Many Forecast Errors Are Climate Errors
Xie, S., Lawrence Livermore National Laboratory
General Circulation and Single Column Models/Parameterizations
Cloud Life Cycle
Xie S, H Ma, JS Boyle, SA Klein, and Y Zhang. 2012. "On the correspondence between short- and long-timescale systematic errors in CAM4/CAM5 for the years of tropical convection." Journal of Climate, 25(22), doi:10.1175/JCLI-D-12-00134.1.
Difference in the annual mean surface precipitation (left panels) and shortwave absorption at the top of the atmosphere (right panels) between CAM5 and the observations for the year of 2009 over the tropics and subtropics (350S–350N).
Taylor diagrams that summarize the pattern statistics between the CAM5 hindcast errors (the Day 2–Day 6 hindcasts) and its climate errors (the AMIP runs) for annual mean surface precipitation, OLR, SWAbs, LWCF, SWCF, SLP, Ts, and CWV over (a) the tropical and subtropical regions (350S–350N).
Despite recent advances made in climate modeling, large systematic errors are still present in the models’ simulated mean state of climate. However, fully understanding the cause of these systematic errors in a climate system is difficult because a climate system is a complicated non-linear system, and climate errors could be the compensated result from errors in representing various dynamical and physical processes. Scientists at Lawrence Livermore National Laboratory (LLNL) have used the U.S. Department of Energy (DOE)-funded Cloud-Associated Parameterizations Testbed (CAPT) to systematically examine the relationship between composite errors in the short-range hindcasts and long-term climate simulations exhibited in the latest versions of the Community Atmospheric Model (Version 4 [CAM4] and Version 5.1 [CAM5]) with the goal to clarify over what time scales model systematic errors develop. Such a study can provide essential clues to the origins of these errors.
Researchers examine the correspondence between forecast errors and climate errors in CAM4 and CAM5 using data from a series of 6-day hindcasts with the two models initialized every day from the European Center for Medium-Range Weather Forecasts (ECMWF) analysis and the three-year “free-running” atmosphere-only mode (AMIP) for the two Year(s) of Tropical Convection (YOTC) (May 2008–April 2010). The focus is on those well-known climate biases that are exhibited in both the CAM models and many other climate models. The analysis is based on the annual mean errors, which are constructed from the composite of Day 2 to Day 6 hindcasts and the AMIP simulations for the complete year of 2009. The systematic errors in the model-produced tropical general circulation and those moist process-related fields like surface precipitation, clouds, and radiation are examined. Errors in the surface temperature and sea level pressure are also discussed. Both similarities and differences between hindcasts and climate integrations are of interest, because the similarities may indicate errors that are directly the result of parameterization errors as the large-scale flow remains close to observed, whereas differences could reflect errors that develop once incorrect states and circulations have developed due to their poor interactions with the parameterized physics.

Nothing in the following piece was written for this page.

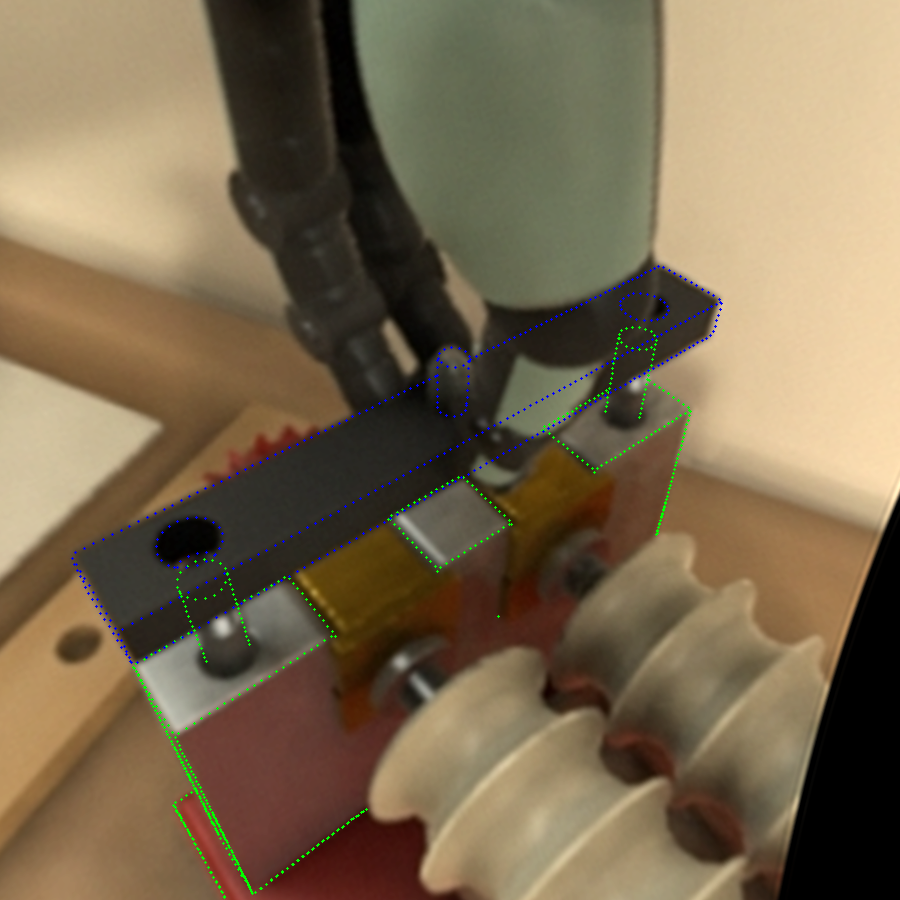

Most climate errors, particularly those associated with moist processes, are apparent in day 2 hindcasts and steadily grow with the hindcast lead time. Examples are the excessive precipitation in much of the tropics and the overestimation of net shortwave absorbed radiation in the stratocumulus cloud decks over the eastern subtropical oceans and the Southern Ocean at about 60S. In contrast, other climate errors are present in the hindcasts, but with amplitudes that are significantly smaller than their climate errors. These include the cold biases in the lower stratosphere, the unrealistic double-Intertropical Convergence Zone pattern in the simulated precipitation, and an annular mode bias in extratropical sea-level pressure. This indicates that these biases take longer to develop. The hindcast approach used in CAPT helps separate errors in physics from errors in large-scale state and provides significant insight into the origin of these errors.